Students are given extensions and schedule flexibility to seek care and go through treatment for physical illnesses—why not for mental ones? My need for extra time on assignments is not a lack of discipline; it’s an allowance for the extra time I have to spend fighting off my compulsions, time that my peers are able to dedicate to writing. And, as hard as I might try, there is no amount of “powering through” that will make my fundamentally different brain work like everybody else’s.
I do not want “special treatment,” nor is that what I’m asking for. The fact of the matter is that my ability to deliver, say, a literary analysis by a specified date has very little to do with my competence in the material or in writing. And I know for a fact that I can do it. I just need the time allowance—not to procrastinate but to fight these very real battles, to ensure that I have enough time to go to therapy and to work through my anxieties without physically hurting myself.
In my last year of college, I have been much more honest with myself and with my professors about my requirements. I have learned that, for me, it is better to accept that I can only deliver 100 percent of myself to a handful of assignments and that tearing myself apart trying to get every paper to the same standard impresses no one. Despite internalized perfectionism, not everything you produce is going to be a home run—the real learning happens in the handful of times that you do hit it out of the park.
For the four years I’ve worked at the Maroon, I’ve been trying and failing to write a piece on my experience at UChicago as a person diagnosed with OCD. It seemed like every time I tried to write about it, I was just feeding the anxious thoughts that made this subject both so necessary and so difficult to write about. But last year, outgoing Managing Editor Michael McClure published a senior column reflecting on his experience being diagnosed with autism in college. McClure’s piece finally gave me a reason to write about my own neurodivergence: “At the very least, my output through this piece can be more input for the next person like me.” OCD is not something I alone struggle with—in my time at UChicago, I’ve met people like me for the first time in my life, and I’ve seen that “my disorder” is not just my disorder.
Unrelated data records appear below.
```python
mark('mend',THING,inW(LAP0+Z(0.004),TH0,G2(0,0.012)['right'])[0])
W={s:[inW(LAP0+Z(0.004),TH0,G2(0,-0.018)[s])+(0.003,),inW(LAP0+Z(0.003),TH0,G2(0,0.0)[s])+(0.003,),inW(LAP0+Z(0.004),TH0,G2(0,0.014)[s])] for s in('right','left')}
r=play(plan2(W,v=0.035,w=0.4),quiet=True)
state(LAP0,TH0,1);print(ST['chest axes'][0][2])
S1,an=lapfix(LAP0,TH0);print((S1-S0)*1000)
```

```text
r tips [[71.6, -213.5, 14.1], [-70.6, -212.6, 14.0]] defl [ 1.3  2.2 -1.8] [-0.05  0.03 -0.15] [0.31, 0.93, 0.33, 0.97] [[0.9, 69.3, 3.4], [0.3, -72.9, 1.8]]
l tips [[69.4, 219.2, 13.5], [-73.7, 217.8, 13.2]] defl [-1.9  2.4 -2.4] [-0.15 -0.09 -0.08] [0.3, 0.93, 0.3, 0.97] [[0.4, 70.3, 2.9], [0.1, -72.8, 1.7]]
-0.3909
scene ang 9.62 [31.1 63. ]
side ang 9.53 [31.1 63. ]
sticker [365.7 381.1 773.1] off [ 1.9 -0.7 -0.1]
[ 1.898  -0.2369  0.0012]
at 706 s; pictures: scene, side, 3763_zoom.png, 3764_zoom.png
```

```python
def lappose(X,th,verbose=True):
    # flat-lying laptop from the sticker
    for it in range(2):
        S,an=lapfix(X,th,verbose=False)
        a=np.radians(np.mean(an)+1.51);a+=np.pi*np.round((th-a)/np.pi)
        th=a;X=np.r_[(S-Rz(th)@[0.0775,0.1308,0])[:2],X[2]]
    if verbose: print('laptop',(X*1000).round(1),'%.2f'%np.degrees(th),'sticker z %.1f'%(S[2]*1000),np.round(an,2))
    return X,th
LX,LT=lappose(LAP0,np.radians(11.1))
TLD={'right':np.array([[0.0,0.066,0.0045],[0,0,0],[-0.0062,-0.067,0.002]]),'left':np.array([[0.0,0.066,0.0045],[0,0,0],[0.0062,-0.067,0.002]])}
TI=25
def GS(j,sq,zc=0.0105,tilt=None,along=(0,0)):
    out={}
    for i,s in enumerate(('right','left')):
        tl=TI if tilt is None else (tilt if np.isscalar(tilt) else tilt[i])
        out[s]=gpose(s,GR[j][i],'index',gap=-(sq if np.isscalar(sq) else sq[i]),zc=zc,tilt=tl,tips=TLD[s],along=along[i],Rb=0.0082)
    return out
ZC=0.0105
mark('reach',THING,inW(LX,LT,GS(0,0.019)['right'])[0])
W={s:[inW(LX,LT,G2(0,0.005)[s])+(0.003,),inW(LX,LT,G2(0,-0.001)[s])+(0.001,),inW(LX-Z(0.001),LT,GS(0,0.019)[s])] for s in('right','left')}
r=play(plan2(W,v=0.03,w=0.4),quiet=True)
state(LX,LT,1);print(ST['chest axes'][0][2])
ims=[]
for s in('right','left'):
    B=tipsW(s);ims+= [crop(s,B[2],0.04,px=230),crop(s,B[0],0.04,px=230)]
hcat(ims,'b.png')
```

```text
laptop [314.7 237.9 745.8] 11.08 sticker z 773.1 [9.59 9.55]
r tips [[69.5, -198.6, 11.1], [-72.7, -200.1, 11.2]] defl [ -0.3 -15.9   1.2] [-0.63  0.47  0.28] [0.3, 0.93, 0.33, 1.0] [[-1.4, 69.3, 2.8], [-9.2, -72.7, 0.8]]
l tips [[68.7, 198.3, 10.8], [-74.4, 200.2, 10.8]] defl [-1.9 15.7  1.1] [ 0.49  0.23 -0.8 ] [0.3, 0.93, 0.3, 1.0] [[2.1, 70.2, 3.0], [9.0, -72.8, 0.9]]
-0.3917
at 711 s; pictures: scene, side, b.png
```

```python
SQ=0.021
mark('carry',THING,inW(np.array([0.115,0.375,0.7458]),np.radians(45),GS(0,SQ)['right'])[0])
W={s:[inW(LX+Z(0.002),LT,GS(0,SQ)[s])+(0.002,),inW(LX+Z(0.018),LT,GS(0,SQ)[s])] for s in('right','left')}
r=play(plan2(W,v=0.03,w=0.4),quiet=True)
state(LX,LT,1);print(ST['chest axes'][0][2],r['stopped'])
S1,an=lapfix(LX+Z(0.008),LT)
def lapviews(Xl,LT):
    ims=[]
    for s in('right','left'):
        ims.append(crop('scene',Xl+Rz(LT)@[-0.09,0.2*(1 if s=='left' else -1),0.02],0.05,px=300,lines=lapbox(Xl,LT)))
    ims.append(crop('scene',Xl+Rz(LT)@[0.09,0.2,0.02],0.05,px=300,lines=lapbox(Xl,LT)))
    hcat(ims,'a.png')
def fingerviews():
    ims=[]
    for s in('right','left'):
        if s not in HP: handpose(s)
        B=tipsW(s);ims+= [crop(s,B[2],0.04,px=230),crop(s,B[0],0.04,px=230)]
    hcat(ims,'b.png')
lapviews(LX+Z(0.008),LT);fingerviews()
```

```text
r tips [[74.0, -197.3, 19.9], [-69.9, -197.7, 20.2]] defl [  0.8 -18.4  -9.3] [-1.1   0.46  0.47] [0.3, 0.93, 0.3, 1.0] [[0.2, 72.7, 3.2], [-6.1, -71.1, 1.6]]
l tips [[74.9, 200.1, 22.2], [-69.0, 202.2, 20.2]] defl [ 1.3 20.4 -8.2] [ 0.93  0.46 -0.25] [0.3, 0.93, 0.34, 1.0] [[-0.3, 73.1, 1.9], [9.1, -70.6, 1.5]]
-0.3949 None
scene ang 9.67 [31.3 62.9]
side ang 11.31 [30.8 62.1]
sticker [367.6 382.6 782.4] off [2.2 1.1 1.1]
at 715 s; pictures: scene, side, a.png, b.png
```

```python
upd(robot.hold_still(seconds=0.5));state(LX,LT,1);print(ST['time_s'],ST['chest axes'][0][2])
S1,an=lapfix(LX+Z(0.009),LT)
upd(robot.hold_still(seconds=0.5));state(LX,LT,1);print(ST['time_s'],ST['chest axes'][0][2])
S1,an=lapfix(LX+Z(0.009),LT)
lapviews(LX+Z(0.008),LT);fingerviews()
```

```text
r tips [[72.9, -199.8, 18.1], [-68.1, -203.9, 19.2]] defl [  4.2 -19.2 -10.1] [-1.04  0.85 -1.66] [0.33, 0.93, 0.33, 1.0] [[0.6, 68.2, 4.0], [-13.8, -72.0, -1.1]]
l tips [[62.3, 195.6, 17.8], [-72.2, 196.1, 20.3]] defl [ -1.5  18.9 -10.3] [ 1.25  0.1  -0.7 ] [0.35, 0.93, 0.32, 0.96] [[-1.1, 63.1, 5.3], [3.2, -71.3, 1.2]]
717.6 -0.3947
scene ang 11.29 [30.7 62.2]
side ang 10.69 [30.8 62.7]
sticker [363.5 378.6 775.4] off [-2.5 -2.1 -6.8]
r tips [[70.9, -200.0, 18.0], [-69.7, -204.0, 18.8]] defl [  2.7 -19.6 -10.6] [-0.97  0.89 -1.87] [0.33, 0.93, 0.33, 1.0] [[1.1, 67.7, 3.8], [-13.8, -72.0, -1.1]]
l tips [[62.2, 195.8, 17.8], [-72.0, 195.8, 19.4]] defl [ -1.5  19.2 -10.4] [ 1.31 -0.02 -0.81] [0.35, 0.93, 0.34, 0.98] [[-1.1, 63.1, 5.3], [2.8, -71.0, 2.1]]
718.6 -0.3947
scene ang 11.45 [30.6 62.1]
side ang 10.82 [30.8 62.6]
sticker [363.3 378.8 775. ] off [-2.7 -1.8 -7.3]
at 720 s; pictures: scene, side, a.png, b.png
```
To those beginning or continuing college with OCD or a related disorder: college is completely different from anything you’ve experienced in your life so far, and you are going to react accordingly. It doesn’t matter how long you’ve been functional—this may just be the time in your life where you will need more help than you ever have before. The one mistake I’ve seen many students make—and one that I made myself—is waiting until their third or fourth year to put the “college experience” on hold and get some help. If you are struggling, don’t try to power through “just one more year.” Take some time—days, weeks, even a whole quarter if that’s what you need—and start using the resources offered both inside and outside of UChicago Student Wellness. It’s not going to be quick or easy, but the time is going to pass anyway; invest in a better future for yourself.
And to those who do not struggle with OCD or something similar: I understand that it may be hard to believe that there are people out there who find themselves experiencing profound, almost primal fear at things that are really not that big of a deal. It doesn’t make sense to us either. I hope that this piece has done something to explain how this feels from the inside and that you will grant us the grace that you’d want for yourself in the same situation.
Katherine Weaver is a fourth-year in the College.